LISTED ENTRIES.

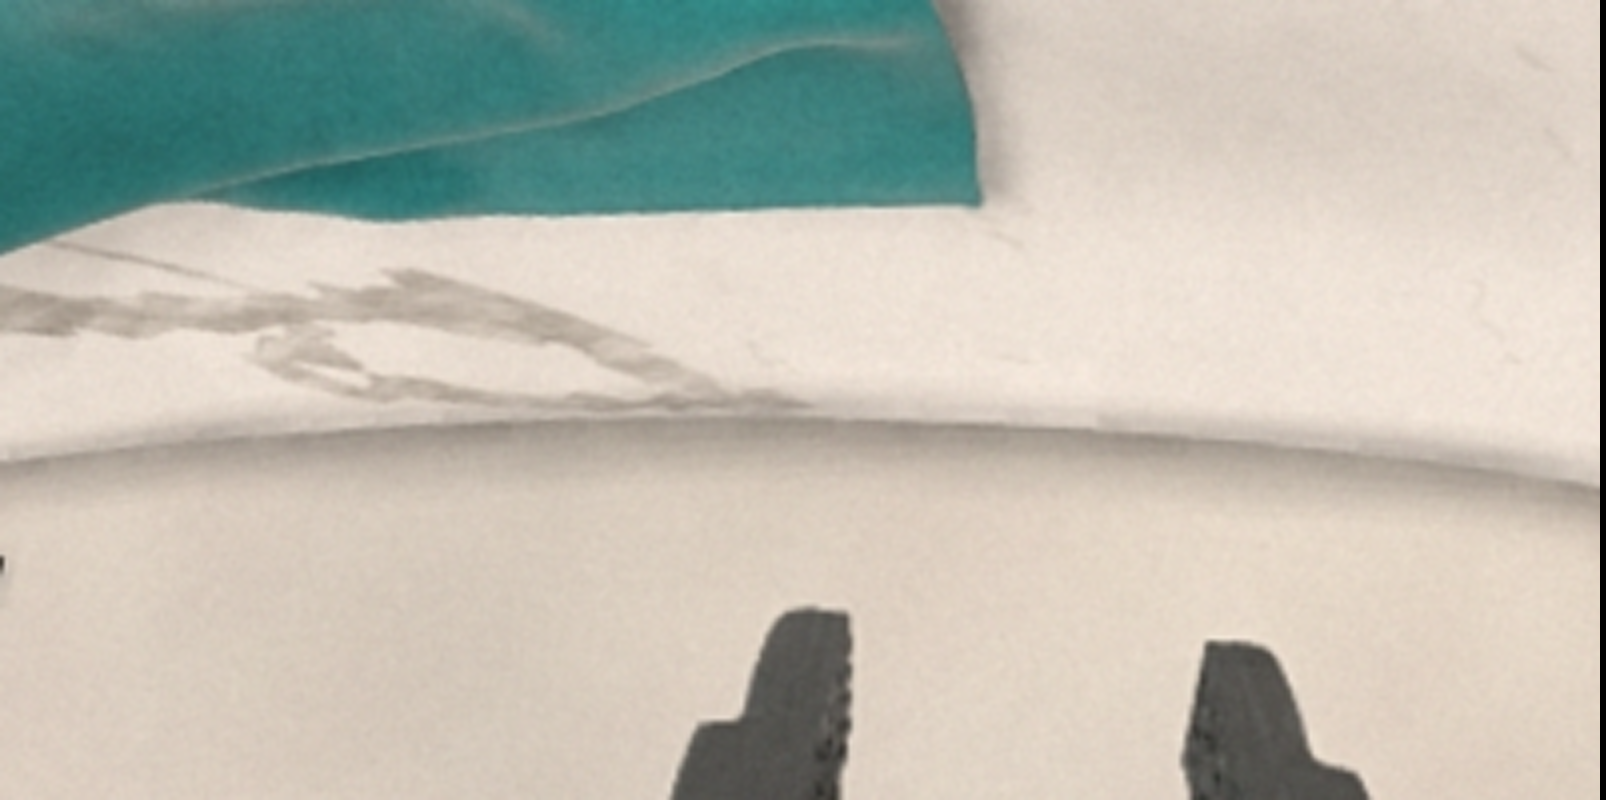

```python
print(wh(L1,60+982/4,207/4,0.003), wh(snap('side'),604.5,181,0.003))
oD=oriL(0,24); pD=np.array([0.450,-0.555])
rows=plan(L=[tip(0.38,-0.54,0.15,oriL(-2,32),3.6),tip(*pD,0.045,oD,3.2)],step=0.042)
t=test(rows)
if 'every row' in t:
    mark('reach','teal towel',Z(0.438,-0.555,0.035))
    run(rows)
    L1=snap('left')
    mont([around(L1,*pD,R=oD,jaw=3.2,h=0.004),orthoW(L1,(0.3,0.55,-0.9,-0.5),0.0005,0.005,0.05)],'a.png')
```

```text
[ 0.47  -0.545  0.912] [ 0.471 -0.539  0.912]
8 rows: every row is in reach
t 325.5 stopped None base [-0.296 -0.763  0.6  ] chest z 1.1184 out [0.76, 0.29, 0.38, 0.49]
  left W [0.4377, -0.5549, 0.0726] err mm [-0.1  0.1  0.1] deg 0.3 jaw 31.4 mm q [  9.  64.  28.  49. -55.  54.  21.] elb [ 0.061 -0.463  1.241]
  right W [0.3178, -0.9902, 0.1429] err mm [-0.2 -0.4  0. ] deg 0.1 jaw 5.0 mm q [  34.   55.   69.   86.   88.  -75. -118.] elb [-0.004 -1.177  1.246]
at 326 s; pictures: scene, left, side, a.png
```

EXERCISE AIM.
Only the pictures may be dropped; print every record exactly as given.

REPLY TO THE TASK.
```python
print(wh(L1,60+982/4,207/4,0.003), wh(snap('side'),604.5,181,0.003))
oD=oriL(0,24); pD=np.array([0.450,-0.555])
rows=plan(L=[tip(0.38,-0.54,0.15,oriL(-2,32),3.6),tip(*pD,0.045,oD,3.2)],step=0.042)
t=test(rows)
if 'every row' in t:
    mark('reach','teal towel',Z(0.438,-0.555,0.035))
    run(rows)
    L1=snap('left')
    mont([around(L1,*pD,R=oD,jaw=3.2,h=0.004),orthoW(L1,(0.3,0.55,-0.9,-0.5),0.0005,0.005,0.05)],'a.png')
```

```text
[ 0.47  -0.545  0.912] [ 0.471 -0.539  0.912]
8 rows: every row is in reach
t 325.5 stopped None base [-0.296 -0.763  0.6  ] chest z 1.1184 out [0.76, 0.29, 0.38, 0.49]
  left W [0.4377, -0.5549, 0.0726] err mm [-0.1  0.1  0.1] deg 0.3 jaw 31.4 mm q [  9.  64.  28.  49. -55.  54.  21.] elb [ 0.061 -0.463  1.241]
  right W [0.3178, -0.9902, 0.1429] err mm [-0.2 -0.4  0. ] deg 0.1 jaw 5.0 mm q [  34.   55.   69.   86.   88.  -75. -118.] elb [-0.004 -1.177  1.246]
at 326 s; pictures: scene, left, side, a.png
```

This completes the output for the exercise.